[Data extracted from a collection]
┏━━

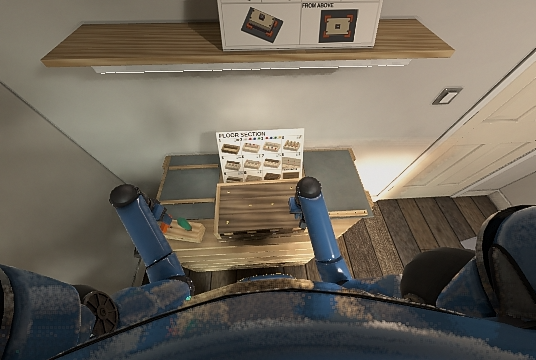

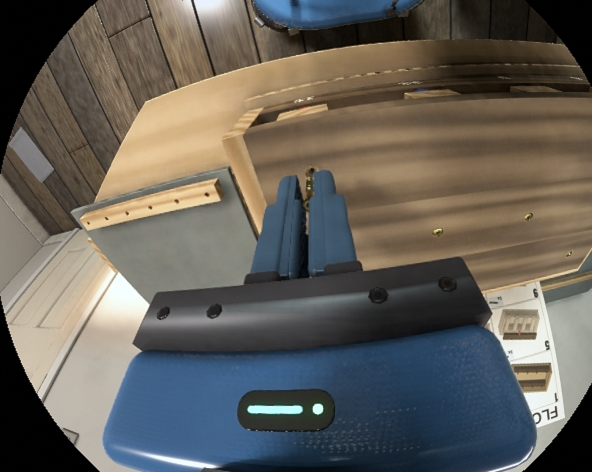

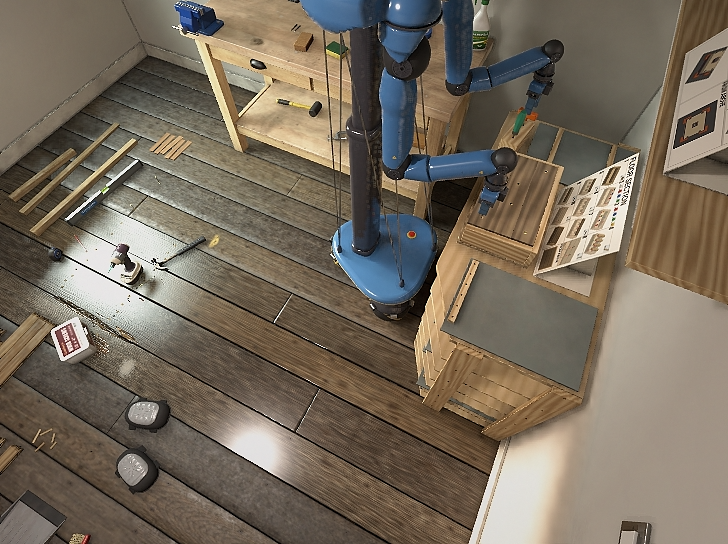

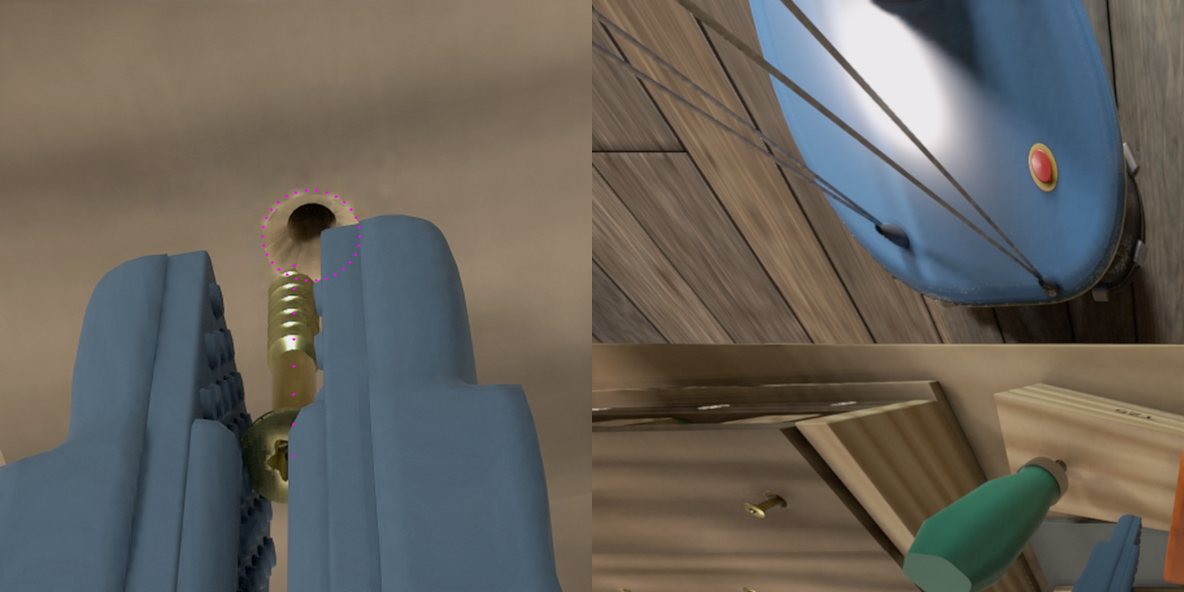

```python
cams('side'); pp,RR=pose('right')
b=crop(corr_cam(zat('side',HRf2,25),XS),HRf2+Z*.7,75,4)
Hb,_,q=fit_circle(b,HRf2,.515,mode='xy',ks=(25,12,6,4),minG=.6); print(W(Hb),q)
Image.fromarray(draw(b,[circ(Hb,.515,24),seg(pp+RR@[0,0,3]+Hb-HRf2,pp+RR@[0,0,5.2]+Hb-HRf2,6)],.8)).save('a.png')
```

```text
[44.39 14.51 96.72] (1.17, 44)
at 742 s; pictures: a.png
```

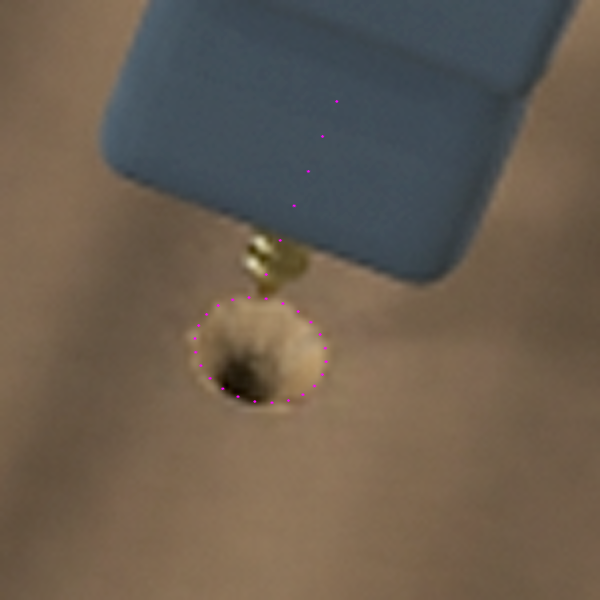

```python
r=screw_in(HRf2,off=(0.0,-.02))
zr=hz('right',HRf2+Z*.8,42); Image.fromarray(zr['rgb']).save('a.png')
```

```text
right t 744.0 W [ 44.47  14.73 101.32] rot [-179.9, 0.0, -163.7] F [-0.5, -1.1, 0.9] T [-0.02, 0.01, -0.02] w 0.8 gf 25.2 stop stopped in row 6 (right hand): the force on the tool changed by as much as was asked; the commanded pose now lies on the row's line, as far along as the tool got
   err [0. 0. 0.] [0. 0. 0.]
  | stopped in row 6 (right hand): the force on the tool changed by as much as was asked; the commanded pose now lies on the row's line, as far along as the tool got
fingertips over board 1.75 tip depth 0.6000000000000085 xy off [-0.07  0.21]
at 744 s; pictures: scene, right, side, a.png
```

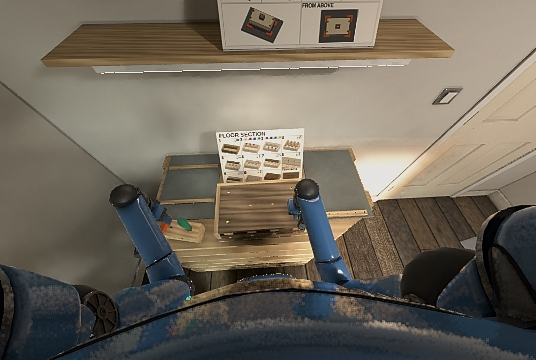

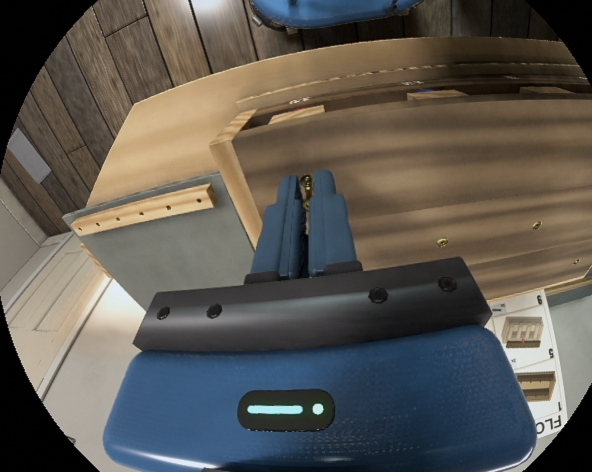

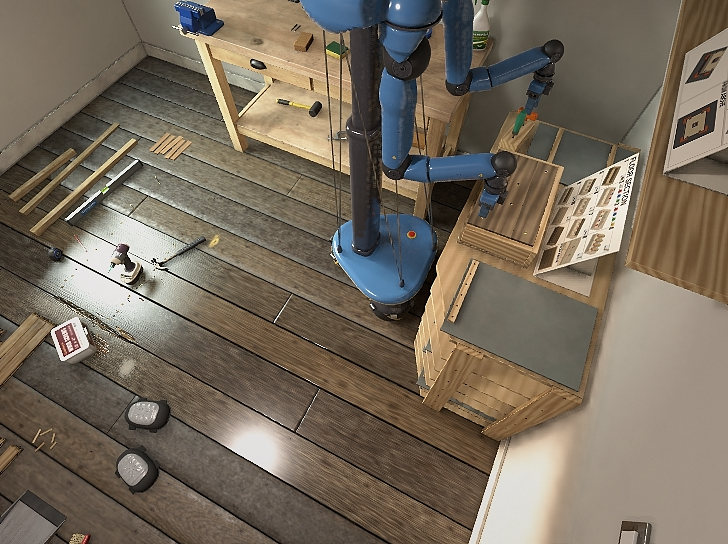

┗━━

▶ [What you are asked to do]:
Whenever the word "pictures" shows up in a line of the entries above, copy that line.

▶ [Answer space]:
at 742 s; pictures: a.png
at 744 s; pictures: scene, right, side, a.png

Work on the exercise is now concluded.